Dora tried not to judge but cautiously took them at face value. She could only imagine how hers sounded to them, probably overly sappy and dramatic. 


She moved on to the next one. 


Collective Memory Bank: File 12 of 15
ID: Ruhan Watson 

Something flashed, and I opened my eyes—disoriented, confused. My mother stroked my hair and told me it was just lightning. I sat up, trying to understand where I was. 

The air was cold, damp. We were in a cave, huddled at its center, where straw and thick quilts had been laid out. Water dripped somewhere in the dark, echoing deep into the stone. 

I stood. My mother didn’t stop me—she followed. Together, we stepped carefully toward the mouth of the cave. 

Far below, our village lay still. It was hard to make out shapes in the darkness, until lightning cracked across the sky. 

“The town is on fire!” I gasped. “We have to go back! We have to help!” 

My mother took my arm gently and shook her head. “No, Ruhan. The town is not on fire.” 

“Then what is that?!” 

“Look closer. The center of town.” 

I let my eyes adjust. She was right. It wasn’t the whole town—just a massive bonfire at its heart. So large and fierce that, in the lightning, it made everything look like it was burning. 

“Why? What’s happening?” 

Her voice was quiet. Pained. “They’re removing the infected ones.” 

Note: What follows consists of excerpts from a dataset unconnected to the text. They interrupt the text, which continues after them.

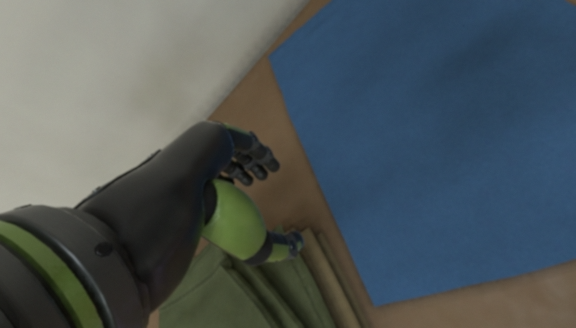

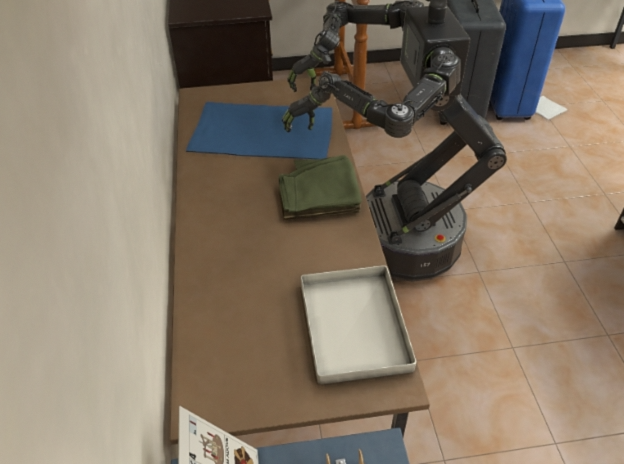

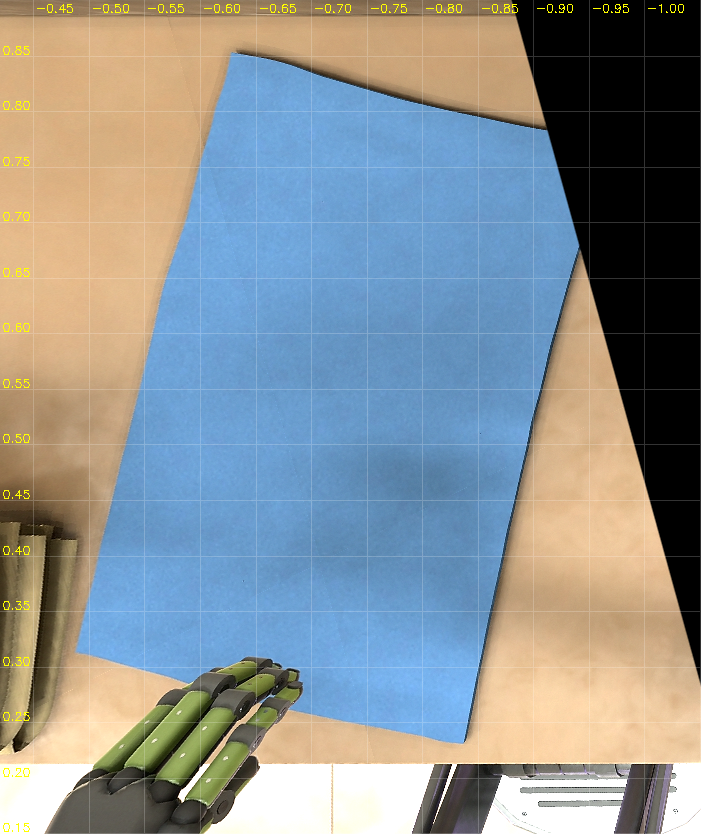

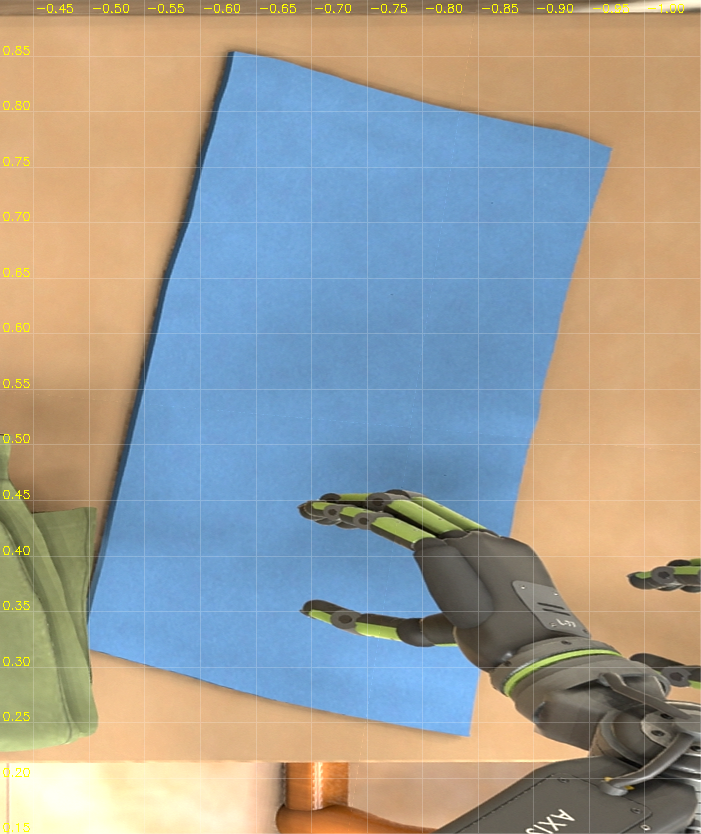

And just like that—I understood. My friends. My teachers. Our neighbors. My father. I had no idea who had survived. The not-knowing was agony. 

I ran back to the blankets and buried myself in them, sobbing. My mother followed, lifting my head into her lap and stroking my hair again. 

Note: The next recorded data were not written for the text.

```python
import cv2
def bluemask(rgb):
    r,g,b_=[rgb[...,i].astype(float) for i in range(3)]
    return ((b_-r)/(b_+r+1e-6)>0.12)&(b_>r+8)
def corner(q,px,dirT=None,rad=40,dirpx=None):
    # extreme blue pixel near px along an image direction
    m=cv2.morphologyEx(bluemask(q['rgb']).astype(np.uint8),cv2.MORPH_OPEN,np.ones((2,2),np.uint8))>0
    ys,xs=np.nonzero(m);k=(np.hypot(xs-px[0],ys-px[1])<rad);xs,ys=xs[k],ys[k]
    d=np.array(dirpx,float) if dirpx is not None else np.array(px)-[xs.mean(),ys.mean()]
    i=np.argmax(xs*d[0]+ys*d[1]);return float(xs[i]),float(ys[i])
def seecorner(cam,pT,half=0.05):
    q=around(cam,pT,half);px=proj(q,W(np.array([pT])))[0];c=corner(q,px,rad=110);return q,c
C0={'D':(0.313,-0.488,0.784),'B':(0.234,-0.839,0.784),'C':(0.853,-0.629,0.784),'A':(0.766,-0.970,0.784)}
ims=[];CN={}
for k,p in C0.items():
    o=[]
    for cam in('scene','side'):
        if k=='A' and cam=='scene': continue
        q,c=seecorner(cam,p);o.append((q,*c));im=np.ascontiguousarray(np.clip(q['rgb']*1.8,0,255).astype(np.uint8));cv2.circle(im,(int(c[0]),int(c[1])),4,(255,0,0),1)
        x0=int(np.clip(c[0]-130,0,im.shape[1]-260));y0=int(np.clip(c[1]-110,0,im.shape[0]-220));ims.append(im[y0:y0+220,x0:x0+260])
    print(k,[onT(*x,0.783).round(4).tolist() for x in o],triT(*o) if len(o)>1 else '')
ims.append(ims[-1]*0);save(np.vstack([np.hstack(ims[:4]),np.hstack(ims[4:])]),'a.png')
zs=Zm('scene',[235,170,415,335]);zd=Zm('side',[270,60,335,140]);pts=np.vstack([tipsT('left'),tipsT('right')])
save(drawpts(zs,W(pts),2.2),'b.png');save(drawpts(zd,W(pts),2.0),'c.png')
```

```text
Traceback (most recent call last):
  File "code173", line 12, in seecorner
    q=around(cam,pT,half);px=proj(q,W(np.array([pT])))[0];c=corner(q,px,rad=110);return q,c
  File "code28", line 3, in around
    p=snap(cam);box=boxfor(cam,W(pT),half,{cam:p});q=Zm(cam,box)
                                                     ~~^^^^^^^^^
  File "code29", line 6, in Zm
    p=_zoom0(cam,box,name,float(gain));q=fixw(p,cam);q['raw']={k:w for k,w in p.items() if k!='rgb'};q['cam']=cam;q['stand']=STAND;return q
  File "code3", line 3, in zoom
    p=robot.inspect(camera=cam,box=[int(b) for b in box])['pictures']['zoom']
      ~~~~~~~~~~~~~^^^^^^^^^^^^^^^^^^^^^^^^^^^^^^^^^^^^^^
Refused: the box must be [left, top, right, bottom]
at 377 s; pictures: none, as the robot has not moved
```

I caught my grandmother’s eyes—Nǎinai. She looked at my mother and gave a slow, knowing nod. A quiet kind of pride. 

“I’m sorry, Ma,” my mother said. “You were right. I’m glad we listened.” 

Nǎinai said nothing. Just smiled with as much comfort as she could muster. 

It had only been a week since we left. 

Nǎinai had begun insisting—urgently—that we go to the cave. At first, we thought she’d finally lost her grip. She was 105, after all. But the urgency in her voice… it was unlike anything we’d heard before. 

On the third day of pleading, my father came home from the docks and said simply, “We need to go.” 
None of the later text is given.